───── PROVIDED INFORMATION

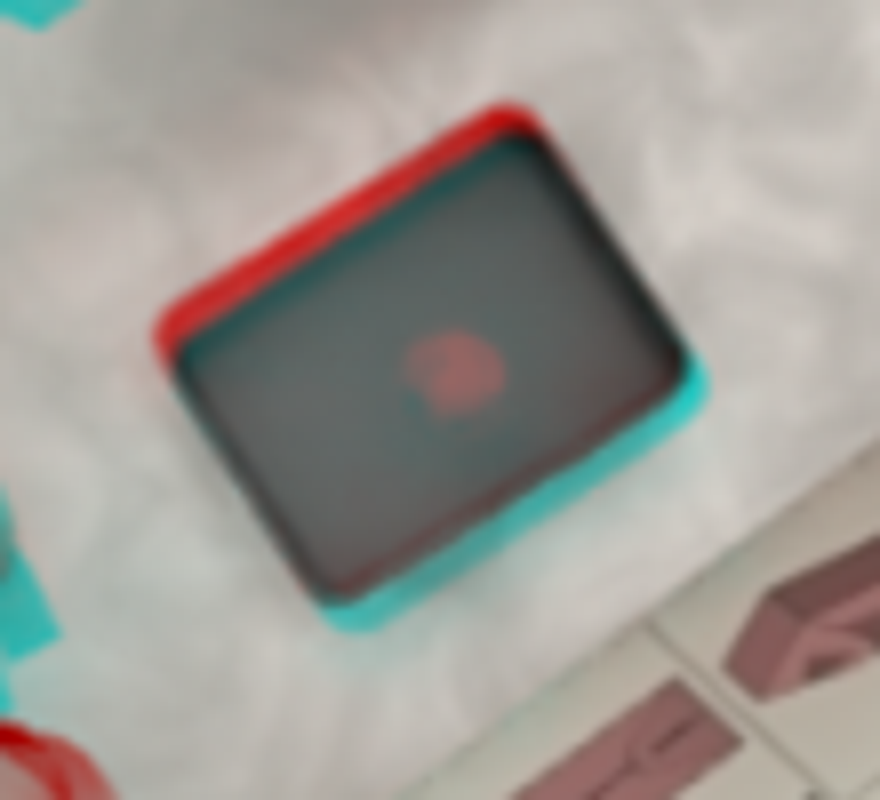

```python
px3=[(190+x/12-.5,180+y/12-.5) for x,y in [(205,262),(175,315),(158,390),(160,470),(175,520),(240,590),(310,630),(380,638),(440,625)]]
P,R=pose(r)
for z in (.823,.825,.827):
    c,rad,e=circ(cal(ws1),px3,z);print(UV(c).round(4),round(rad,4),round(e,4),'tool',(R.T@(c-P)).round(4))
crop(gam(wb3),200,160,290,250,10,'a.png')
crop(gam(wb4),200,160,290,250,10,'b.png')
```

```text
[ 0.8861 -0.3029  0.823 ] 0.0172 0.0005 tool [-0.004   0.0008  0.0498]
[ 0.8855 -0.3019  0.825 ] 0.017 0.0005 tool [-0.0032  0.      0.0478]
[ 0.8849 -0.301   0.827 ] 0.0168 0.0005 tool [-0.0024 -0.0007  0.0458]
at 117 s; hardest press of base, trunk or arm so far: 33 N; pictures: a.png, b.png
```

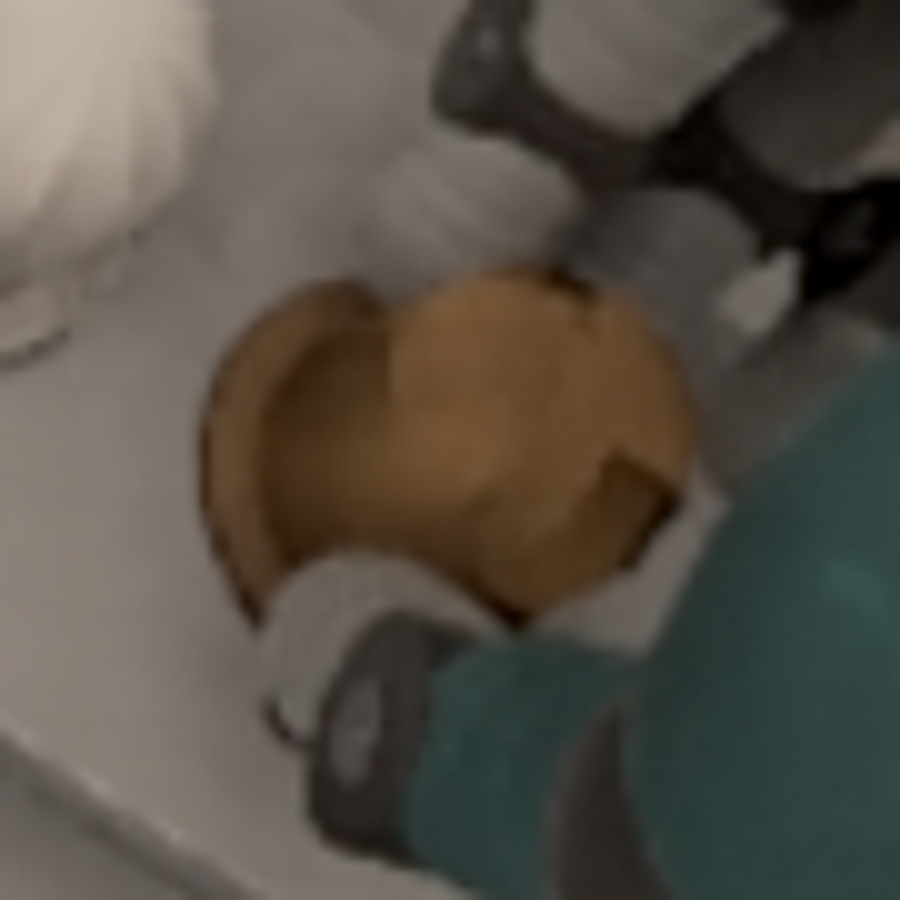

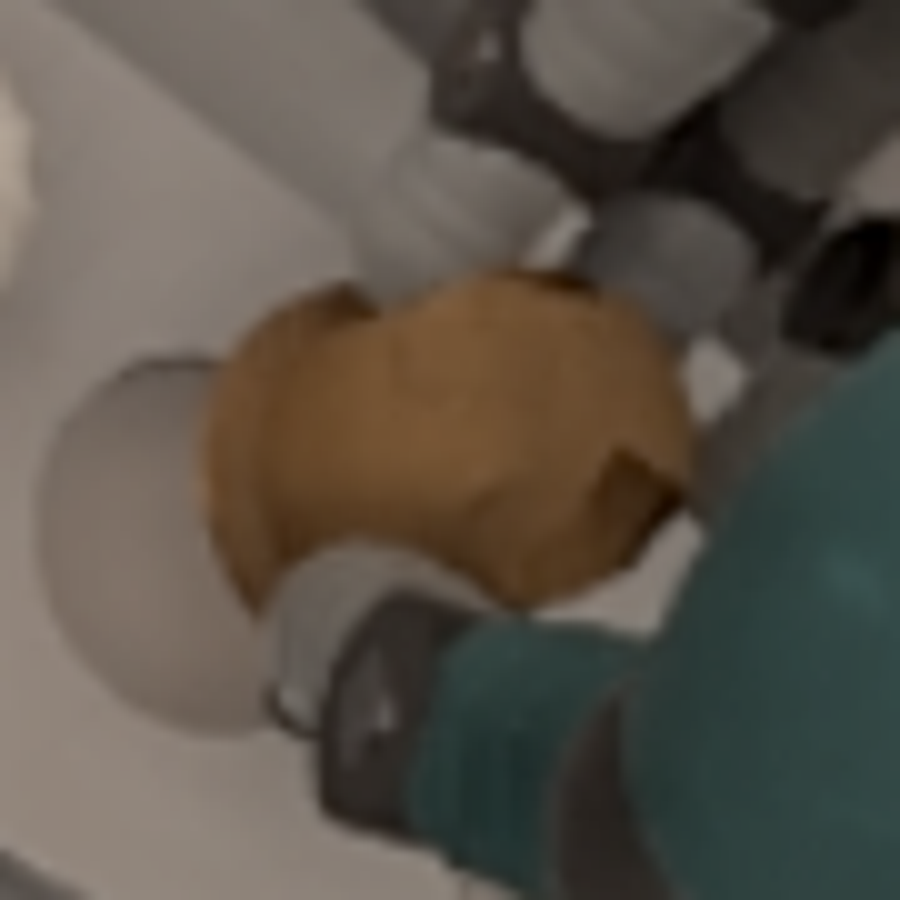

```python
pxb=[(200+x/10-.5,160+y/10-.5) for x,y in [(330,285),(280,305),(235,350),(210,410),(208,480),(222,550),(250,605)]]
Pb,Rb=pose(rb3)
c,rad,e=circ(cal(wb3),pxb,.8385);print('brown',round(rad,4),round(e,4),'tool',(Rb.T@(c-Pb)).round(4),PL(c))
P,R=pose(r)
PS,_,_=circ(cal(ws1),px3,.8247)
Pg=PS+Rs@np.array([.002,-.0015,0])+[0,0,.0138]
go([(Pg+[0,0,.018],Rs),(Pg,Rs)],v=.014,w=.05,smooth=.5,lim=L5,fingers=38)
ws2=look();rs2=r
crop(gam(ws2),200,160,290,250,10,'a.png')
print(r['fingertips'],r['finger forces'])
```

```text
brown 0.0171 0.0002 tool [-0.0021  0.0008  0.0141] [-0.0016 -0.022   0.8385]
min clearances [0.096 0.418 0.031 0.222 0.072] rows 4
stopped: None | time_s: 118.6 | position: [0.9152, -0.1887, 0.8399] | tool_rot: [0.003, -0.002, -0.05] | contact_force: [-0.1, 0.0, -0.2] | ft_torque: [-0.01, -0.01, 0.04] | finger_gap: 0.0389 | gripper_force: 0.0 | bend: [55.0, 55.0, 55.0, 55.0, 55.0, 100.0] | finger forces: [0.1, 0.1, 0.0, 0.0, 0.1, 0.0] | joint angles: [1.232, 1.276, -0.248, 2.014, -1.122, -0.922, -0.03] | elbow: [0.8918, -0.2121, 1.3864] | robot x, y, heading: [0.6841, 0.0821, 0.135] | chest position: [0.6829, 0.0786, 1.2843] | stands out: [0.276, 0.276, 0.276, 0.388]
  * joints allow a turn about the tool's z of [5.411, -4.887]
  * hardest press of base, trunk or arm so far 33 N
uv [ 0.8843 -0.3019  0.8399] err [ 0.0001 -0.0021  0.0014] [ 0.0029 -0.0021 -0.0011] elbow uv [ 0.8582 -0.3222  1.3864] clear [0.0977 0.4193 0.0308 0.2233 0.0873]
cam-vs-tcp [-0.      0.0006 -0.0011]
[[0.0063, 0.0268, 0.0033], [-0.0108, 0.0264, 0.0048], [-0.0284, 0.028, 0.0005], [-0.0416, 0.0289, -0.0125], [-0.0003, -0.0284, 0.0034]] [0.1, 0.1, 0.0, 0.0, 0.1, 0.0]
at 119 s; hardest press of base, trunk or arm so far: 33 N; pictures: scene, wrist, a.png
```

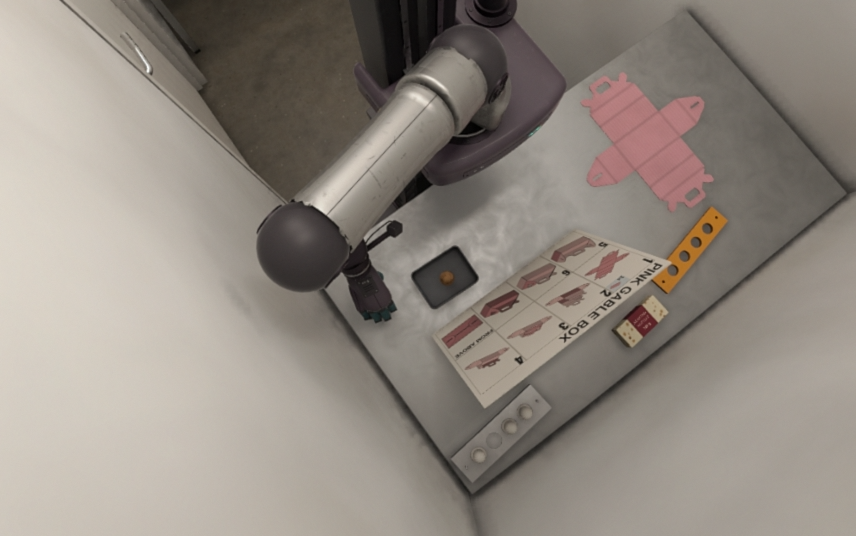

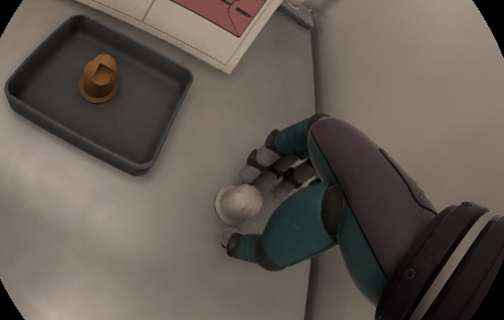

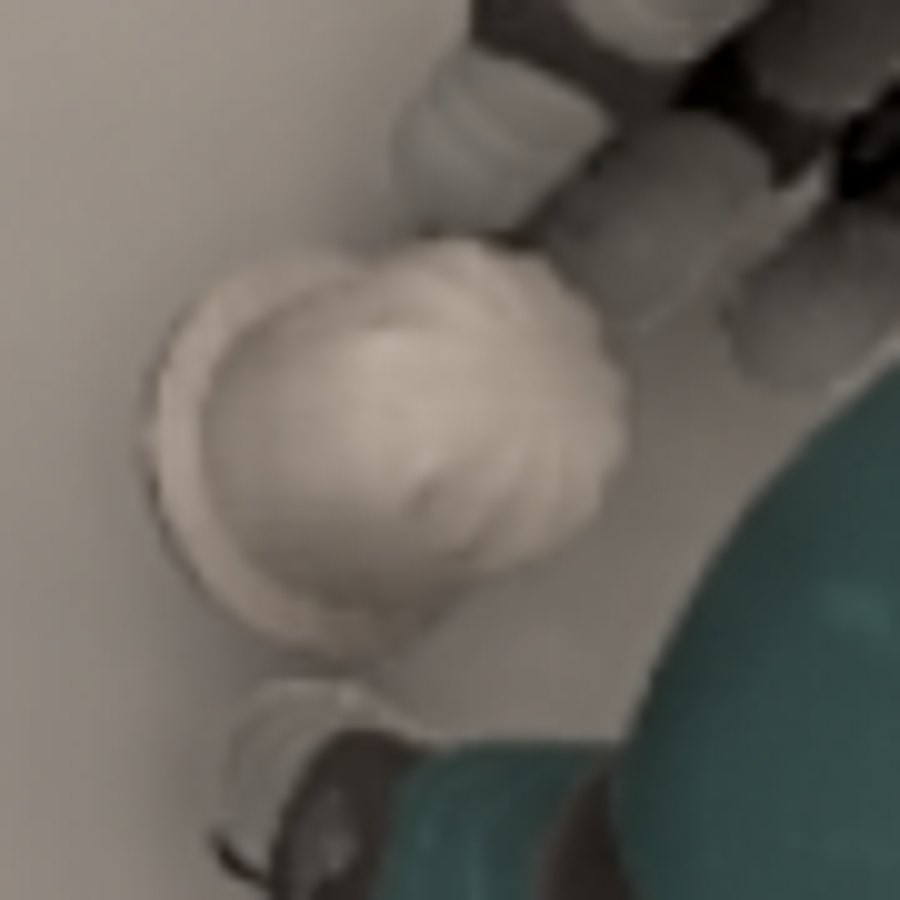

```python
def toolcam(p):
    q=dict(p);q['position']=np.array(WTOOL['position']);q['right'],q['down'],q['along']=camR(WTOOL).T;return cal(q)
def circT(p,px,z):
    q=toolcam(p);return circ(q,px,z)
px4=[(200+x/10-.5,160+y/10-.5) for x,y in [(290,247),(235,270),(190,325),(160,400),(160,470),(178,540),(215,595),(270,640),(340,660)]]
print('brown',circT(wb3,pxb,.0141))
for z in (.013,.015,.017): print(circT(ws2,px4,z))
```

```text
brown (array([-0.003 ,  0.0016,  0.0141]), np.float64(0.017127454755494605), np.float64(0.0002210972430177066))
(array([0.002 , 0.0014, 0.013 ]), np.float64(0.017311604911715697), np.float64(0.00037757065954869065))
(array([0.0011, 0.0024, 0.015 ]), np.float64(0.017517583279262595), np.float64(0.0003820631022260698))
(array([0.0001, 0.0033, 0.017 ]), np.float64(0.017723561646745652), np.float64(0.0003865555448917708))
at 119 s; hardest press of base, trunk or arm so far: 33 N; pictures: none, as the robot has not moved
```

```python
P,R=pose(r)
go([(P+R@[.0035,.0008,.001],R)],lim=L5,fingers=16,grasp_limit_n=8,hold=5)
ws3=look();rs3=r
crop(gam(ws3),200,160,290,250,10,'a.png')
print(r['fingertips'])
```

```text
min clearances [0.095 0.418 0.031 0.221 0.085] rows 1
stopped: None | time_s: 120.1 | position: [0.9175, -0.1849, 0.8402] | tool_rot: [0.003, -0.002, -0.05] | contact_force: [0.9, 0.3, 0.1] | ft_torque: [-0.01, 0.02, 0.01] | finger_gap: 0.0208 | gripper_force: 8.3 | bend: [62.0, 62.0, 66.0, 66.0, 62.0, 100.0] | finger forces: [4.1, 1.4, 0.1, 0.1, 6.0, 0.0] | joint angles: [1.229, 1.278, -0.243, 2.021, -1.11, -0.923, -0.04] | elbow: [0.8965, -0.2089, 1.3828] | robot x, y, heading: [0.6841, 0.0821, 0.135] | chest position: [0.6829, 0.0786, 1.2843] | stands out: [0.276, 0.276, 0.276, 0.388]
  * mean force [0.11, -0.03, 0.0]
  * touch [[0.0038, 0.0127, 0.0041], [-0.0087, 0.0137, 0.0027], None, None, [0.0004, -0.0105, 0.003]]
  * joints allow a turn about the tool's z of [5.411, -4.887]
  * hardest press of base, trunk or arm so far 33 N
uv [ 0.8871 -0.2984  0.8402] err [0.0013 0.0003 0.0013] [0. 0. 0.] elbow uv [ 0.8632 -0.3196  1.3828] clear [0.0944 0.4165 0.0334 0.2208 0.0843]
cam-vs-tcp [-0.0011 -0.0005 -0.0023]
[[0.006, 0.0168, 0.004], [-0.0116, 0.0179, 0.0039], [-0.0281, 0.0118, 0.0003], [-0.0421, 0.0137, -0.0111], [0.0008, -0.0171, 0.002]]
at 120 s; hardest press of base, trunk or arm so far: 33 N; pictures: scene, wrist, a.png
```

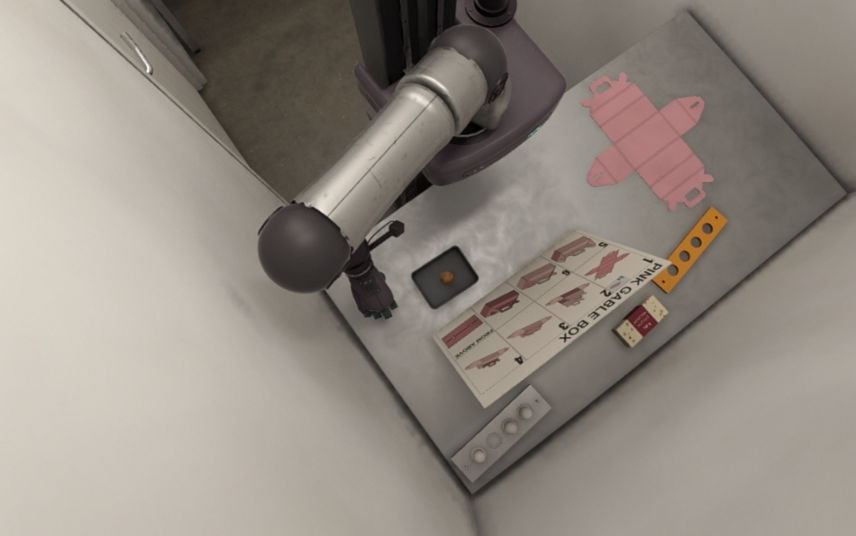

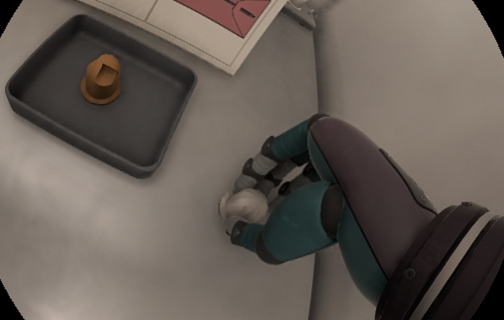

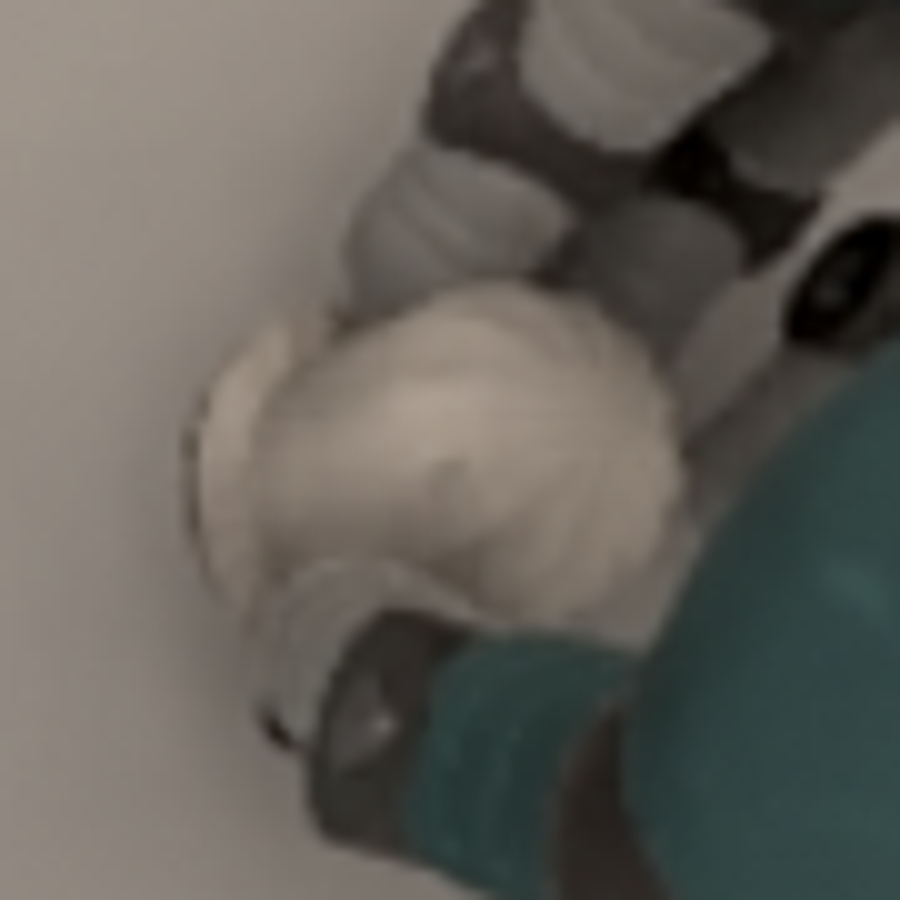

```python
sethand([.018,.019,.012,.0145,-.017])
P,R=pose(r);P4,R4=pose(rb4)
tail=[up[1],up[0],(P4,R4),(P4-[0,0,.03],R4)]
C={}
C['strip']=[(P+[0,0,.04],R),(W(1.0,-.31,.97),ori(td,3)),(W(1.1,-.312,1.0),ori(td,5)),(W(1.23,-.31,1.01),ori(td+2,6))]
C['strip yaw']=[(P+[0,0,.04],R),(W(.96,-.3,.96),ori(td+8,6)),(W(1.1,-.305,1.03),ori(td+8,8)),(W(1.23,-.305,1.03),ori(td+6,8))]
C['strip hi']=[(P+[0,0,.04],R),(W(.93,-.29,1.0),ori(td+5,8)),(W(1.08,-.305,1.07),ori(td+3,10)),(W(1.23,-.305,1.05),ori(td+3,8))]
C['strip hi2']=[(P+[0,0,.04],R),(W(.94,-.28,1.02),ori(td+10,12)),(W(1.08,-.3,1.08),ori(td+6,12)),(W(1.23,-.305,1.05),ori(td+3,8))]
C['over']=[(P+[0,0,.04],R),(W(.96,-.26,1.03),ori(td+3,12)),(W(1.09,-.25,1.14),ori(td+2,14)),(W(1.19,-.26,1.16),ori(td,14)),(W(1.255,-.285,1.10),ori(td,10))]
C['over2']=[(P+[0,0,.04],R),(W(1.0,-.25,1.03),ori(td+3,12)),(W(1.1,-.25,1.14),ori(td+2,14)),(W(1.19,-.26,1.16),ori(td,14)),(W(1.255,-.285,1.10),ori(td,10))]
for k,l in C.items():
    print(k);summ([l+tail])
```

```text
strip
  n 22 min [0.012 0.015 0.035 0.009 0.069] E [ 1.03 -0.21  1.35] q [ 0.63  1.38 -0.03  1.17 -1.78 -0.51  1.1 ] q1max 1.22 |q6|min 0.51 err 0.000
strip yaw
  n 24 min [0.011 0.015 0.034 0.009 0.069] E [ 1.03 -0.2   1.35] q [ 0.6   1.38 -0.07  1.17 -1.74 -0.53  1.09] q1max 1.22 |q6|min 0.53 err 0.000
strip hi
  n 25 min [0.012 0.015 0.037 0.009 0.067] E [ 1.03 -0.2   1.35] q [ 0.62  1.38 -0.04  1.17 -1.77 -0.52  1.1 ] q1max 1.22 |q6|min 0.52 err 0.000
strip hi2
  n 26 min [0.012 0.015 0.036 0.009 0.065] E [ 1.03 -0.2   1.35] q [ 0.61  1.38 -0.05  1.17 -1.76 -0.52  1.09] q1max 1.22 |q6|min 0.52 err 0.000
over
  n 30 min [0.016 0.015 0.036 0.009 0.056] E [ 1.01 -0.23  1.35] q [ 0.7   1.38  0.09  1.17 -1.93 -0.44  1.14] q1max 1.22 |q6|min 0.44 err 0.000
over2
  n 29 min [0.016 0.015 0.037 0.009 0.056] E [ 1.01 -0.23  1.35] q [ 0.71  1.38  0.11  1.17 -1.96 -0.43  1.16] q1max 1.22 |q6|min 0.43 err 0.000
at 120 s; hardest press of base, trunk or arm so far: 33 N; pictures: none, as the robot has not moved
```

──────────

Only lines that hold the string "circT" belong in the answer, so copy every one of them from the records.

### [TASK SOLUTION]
def circT(p,px,z):
print('brown',circT(wb3,pxb,.0141))
for z in (.013,.015,.017): print(circT(ws2,px4,z))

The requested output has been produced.